Childhood is not something that I remember fondly. Parts of it, I suppose I do. But, the majority of my time was spent alone in my room, reading books or playing with dolls while my babysitter sat in the kitchen and used our landline. She was from a rough part of town and her mother frequently forgot to pay the phone bill.

It was not like my mother cared for me. Her time was spent with patients. The time that she didn't spend with patients, she spent parading men through the front door of our house; to the point I thought it would be beneficial to all parties involved to install a revolving door. Vividly, I remember being five years old and sitting at the kitchen table. The babysitter had told me not to move. I don't remember where she went, but, like I said: I was good at following directions. So good, that I didn't move from my spot when my mother crashed through the door of our family house, lips attached sloppily to some man who was not my father—I later asked. (The question exasperated her so much that she drank some pill concoction and did not wake up until the next day.) Her shirt was off and they were on the couch. I couldn't tear my eyes away. I couldn't turn my ears off. After, she fell asleep. I still said nothing as the man got dressed. His sneaky hands snuck into her pant pocket. He took out her wallet and stole the cash there. He came into the kitchen, then. He tore through the place, eventually procuring a spoon that he tucked away in his own pocket. Only then did his eyes land on me. There was no panic in his eyes as he approached me. Without hesitation, his hands cupped under my armpits as he picked me up. Quietly he made his way up the stairs, looking around blindly for my room. Casually, he set me down on the bed and turned out the light.

I never saw him again.

And he was one of the good ones.

☤☤☤

"Oh, look," Ruth points a pastel pink painted fingernail to the entrance of the bar. "I think that's TJ."

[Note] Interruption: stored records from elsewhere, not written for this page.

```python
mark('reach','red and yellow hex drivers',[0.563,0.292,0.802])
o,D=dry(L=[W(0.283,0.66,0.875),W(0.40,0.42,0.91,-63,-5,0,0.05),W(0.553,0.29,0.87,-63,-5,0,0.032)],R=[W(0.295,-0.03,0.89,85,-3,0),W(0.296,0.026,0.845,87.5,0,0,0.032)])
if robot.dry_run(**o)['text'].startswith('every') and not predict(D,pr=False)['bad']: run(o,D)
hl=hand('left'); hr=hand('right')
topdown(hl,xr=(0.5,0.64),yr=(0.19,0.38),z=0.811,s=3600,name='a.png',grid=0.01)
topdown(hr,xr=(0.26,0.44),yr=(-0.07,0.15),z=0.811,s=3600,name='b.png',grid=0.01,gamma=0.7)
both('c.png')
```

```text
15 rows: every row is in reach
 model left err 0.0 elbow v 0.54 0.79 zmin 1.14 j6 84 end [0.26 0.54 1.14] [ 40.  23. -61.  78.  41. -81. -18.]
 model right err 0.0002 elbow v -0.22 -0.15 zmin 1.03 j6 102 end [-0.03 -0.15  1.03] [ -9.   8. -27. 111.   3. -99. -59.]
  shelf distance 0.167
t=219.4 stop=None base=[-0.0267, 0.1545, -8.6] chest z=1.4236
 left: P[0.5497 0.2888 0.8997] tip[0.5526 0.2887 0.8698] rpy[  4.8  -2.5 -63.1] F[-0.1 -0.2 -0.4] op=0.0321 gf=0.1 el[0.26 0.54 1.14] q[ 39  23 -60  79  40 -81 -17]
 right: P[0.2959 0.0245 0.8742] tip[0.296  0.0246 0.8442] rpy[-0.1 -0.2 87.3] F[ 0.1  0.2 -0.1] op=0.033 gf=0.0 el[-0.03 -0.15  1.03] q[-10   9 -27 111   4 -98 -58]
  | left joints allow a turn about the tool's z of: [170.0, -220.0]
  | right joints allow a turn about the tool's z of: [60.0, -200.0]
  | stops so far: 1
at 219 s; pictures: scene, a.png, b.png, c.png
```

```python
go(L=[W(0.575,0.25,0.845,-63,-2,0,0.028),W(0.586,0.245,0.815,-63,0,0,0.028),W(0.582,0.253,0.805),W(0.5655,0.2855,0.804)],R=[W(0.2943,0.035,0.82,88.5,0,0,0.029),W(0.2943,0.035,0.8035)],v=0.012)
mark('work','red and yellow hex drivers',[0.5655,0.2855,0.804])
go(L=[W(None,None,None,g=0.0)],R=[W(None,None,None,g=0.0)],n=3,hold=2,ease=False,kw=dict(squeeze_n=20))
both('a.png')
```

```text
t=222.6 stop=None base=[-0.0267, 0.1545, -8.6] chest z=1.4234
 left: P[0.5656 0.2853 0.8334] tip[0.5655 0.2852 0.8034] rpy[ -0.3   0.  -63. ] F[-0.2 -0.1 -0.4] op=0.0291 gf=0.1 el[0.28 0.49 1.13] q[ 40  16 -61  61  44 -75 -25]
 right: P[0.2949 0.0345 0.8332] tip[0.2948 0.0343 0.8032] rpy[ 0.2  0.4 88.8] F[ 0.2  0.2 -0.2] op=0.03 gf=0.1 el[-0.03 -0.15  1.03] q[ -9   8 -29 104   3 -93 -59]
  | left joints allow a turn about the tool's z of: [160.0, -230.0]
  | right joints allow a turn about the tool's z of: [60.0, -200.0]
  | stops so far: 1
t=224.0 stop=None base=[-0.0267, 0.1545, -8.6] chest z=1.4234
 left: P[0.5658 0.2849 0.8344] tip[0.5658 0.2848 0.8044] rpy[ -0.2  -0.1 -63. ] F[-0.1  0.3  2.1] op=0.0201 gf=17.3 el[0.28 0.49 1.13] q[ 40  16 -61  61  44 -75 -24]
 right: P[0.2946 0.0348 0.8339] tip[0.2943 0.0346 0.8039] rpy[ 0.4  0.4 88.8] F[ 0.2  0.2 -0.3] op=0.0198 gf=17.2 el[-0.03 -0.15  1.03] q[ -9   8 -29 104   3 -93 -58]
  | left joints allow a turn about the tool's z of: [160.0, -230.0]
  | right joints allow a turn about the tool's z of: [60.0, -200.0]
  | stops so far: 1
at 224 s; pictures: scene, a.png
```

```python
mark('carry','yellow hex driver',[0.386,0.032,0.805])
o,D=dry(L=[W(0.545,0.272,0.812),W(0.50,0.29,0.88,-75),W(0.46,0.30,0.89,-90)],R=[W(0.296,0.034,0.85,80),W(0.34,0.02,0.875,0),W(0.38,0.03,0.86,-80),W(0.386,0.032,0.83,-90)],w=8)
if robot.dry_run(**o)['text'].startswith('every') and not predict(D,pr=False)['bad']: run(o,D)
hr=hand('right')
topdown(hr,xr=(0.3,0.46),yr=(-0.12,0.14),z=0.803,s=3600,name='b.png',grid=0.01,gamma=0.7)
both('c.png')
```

My eyes follow along the same path as her point. Sure enough, there stands a tall man who could pass as the same one that I'd seen in the hospital cafeteria this afternoon. Though, after spending three hours curled over a bar—broken up by sporadic winning games of darts—I do not trust my judgment on someone I haven't officially met. "Introduce me," I spring up, the urge coming out of no where. I sway lightly on my feet as I clutch the edge of the bar to stablize myself.

"Me?"

"Who else?"

She shrugs her shoulders as she gets up. Like me, it takes her a minute to right herself. For each tequila slammer I did, she had one of vodka. I know that I can drink, but I was shocked to find that little, petite Ruth could keep up with me. The Fat Monk is one of the places I feel most at home in Seattle. Majorly, the patrons are employees of the hospital—owing their loyalty to the proximity. Right across the way, always open late, it makes for the perfect way to decompress after a shift. That's what my mother had always told me. Of course, there are regular patrons here, too. Sometimes, family members of the patients find themselves slung over the bar, drinking to another hopeless day—or celebrating good news. Sometimes, people just like the way that Hal in the kitchen can make a burger. They couldn't have all been hospital employees. This is where my mother picked up the majority of her slew of men.